O que está em jogo com o PL da Misoginia no Brasil
Nós estamos diante de um projeto que não é apenas jurídico — é político, eleitoral e simbólico. O chamado PL da Misoginia redefine o tratamento legal de crimes contra mulheres ao incluir esse tipo de conduta na legislação de preconceito.
A proposta altera a Lei do Racismo para abranger atos motivados por ódio ou aversão às mulheres, estabelecendo penas que variam de 2 a 5 anos de prisão, podendo dobrar em contextos de violência doméstica. (Brasil 247)
O posicionamento dos principais nomes da política nacional
O projeto já passou pelo Senado e escancarou uma divisão estratégica entre possíveis protagonistas da eleição de 2026.
Lula: apoio direto e alinhamento com agenda social
O presidente Luiz Inácio Lula da Silva adotou uma postura clara: apoio ao projeto.
A base governista considera a proposta um avanço estrutural no combate à violência de gênero, defendendo que a criminalização da misoginia seja combinada com políticas públicas mais amplas. (Brasil 247)
Na prática, Lula reforça um eixo político clássico:
- Defesa de direitos sociais
- Fortalecimento da pauta feminina
- Combate institucional ao discurso de ódio
Flávio Bolsonaro: apoio com freio puxado
O senador Flávio Bolsonaro adotou uma posição mais calculada — votou a favor, mas com ressalvas importantes.
O argumento central gira em torno de um risco jurídico:
- Definição considerada ampla e imprecisa
- Possibilidade de interpretações excessivas
- Risco de afetar a liberdade de expressão
Esse movimento é típico de posicionamento político híbrido: tenta dialogar com a pauta feminina sem perder o eleitorado mais conservador. (Brasil 247)
Romeu Zema: oposição direta e discurso liberal
Já o ex-governador Romeu Zema foi direto ao ponto: oposição ao projeto.
A crítica é estratégica e ideológica:
- O texto seria vago
- Poderia ampliar o controle do Estado
- Representaria risco à liberdade de opinião
Zema defende endurecimento de penas para crimes já existentes, mas rejeita a criminalização de discursos. (Jornal de Brasília)
Ronaldo Caiado: silêncio estratégico
O governador Ronaldo Caiado não se posicionou oficialmente.
E aqui tem leitura política:
silêncio, em pré-campanha, também é estratégia.
Evitar desgaste em um tema sensível pode ser mais vantajoso do que se comprometer cedo demais.
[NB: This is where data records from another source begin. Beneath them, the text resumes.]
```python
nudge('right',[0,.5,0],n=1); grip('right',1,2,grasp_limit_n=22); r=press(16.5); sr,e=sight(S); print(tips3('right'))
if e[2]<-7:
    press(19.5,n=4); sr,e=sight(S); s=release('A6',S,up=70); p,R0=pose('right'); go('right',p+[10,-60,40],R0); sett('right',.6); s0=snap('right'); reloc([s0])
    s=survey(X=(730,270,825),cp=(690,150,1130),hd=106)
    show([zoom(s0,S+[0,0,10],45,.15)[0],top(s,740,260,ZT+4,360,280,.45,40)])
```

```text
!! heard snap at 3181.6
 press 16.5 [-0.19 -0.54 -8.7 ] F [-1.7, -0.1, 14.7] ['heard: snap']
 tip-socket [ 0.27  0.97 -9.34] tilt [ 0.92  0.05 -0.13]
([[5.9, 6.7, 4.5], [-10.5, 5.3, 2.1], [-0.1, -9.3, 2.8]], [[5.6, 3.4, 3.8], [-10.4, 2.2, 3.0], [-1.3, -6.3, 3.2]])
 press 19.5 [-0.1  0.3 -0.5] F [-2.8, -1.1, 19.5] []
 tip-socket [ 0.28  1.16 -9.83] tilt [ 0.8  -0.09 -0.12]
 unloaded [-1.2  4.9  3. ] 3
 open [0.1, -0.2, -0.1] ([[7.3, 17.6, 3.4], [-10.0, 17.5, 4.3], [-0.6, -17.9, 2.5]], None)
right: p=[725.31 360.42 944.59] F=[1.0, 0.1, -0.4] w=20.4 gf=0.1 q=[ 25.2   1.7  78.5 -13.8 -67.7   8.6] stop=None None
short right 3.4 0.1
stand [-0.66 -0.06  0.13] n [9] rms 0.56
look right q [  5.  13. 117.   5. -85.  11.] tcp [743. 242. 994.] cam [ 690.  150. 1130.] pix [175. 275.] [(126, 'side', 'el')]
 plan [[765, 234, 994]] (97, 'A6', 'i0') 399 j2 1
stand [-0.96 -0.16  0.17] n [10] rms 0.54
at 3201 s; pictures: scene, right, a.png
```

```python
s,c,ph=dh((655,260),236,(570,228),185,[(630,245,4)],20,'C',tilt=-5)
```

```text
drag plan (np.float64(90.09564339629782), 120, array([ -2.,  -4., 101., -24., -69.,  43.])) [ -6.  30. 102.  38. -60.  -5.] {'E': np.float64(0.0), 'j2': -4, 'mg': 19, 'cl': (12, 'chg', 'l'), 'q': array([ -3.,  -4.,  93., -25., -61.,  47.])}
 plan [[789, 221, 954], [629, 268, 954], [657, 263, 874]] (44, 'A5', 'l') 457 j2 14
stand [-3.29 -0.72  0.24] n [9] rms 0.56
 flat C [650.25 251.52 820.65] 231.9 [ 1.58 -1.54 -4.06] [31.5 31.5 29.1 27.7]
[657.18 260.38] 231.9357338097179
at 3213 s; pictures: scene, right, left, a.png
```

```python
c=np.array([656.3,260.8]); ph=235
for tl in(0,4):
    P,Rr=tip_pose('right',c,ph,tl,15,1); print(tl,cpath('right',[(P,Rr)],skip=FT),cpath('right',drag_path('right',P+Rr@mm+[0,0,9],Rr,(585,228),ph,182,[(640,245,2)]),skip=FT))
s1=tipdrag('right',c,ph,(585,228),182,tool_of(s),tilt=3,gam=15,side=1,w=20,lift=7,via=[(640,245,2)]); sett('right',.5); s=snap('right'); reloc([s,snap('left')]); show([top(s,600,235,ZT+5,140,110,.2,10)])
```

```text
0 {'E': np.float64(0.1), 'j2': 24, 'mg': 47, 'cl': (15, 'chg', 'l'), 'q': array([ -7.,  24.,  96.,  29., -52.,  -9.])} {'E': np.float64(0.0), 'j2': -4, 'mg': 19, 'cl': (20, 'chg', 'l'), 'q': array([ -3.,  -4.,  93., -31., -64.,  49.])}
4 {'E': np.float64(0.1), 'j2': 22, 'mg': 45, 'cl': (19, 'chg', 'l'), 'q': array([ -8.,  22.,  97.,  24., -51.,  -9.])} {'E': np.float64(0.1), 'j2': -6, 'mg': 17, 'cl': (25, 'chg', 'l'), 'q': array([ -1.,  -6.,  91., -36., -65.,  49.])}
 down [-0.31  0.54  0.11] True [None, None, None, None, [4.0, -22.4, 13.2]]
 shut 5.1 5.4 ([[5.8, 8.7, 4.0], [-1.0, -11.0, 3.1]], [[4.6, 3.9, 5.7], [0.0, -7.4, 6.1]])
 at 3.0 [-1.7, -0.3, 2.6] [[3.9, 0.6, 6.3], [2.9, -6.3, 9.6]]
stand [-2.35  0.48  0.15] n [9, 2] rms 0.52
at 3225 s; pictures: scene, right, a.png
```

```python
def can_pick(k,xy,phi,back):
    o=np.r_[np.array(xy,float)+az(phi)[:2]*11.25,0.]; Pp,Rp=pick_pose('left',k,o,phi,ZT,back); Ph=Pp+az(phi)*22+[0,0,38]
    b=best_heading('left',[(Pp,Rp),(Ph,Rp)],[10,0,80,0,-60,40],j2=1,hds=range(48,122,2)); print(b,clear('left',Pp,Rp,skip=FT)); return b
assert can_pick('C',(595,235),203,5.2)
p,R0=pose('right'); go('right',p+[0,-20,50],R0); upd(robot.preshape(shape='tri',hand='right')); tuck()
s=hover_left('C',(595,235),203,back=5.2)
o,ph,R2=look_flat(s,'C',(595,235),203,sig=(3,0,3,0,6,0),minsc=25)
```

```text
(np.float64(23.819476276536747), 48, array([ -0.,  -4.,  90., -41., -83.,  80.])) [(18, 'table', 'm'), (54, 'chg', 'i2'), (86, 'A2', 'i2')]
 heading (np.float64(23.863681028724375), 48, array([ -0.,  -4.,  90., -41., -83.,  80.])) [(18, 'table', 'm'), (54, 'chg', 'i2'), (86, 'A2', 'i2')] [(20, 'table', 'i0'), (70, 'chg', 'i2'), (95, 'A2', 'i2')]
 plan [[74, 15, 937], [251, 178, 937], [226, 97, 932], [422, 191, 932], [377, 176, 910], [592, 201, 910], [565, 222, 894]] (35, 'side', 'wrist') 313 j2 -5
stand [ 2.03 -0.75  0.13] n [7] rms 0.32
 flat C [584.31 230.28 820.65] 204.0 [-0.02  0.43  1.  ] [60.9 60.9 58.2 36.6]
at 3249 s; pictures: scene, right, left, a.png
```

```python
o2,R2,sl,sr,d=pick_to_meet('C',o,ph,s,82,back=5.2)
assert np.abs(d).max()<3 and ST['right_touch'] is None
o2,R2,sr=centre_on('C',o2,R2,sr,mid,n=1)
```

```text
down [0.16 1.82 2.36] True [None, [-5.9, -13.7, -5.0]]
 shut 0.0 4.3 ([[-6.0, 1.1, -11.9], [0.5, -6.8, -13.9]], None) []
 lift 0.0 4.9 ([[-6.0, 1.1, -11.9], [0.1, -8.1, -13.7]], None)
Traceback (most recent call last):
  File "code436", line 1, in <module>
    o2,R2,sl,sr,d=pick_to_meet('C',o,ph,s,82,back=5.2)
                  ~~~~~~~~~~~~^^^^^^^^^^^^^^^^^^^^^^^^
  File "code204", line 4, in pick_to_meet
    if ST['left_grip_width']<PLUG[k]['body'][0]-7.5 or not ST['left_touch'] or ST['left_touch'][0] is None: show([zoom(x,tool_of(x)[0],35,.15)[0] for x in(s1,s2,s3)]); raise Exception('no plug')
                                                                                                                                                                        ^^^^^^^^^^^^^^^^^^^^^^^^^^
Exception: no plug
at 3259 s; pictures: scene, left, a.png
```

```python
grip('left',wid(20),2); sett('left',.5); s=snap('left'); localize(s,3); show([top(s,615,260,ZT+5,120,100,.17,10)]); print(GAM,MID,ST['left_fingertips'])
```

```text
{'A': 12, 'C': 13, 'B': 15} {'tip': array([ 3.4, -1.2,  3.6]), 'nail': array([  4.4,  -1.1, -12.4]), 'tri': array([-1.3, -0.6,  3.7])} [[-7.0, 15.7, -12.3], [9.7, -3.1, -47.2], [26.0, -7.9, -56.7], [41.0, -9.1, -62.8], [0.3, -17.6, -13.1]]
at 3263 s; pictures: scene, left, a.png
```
O que o projeto define como misoginia
O texto aprovado é direto na definição:
- Qualquer conduta que gere humilhação, constrangimento ou exposição indevida contra mulheres
- Situações que não ocorreriam com homens
- Expressões de ódio ou aversão ao gênero feminino
Essa amplitude é justamente o ponto que divide opiniões.
O impacto eleitoral: 2026 já começou
Não se engane — esse debate não é isolado.
Nós estamos vendo um ensaio de posicionamento para a eleição presidencial de 2026, onde temas como:
- Segurança
- Direitos das mulheres
- Liberdade de expressão
serão campos centrais de disputa. (Wikipedia)
Cada posicionamento revela estratégia:
- Lula consolida base progressista
- Flávio tenta equilíbrio entre dois públicos
- Zema reforça perfil liberal
- Caiado evita desgaste
Dinâmica do projeto

O verdadeiro conflito: proteção vs liberdade
Aqui está o núcleo do debate:
De um lado:
- Proteção às mulheres
- Combate ao discurso de ódio
- Ampliação de direitos
Do outro:
- Risco de subjetividade na lei
- Possível censura indireta
- Expansão do poder estatal
Nós não estamos falando apenas de um projeto de lei — estamos falando de limites do Estado sobre comportamento e discurso.
Um projeto que vai além do jurídico
O PL da misoginia virou um divisor político.
Ele redefine três coisas ao mesmo tempo:
- O alcance da legislação penal
- O posicionamento dos principais líderes do país
- O eixo do debate eleitoral
E o mais importante:
quem dominar essa narrativa, domina uma parte relevante da eleição.
No fim, a pergunta que fica não é só “o projeto é bom ou ruim”.
A pergunta real é: quem ganha poder com ele — e quem perde espaço.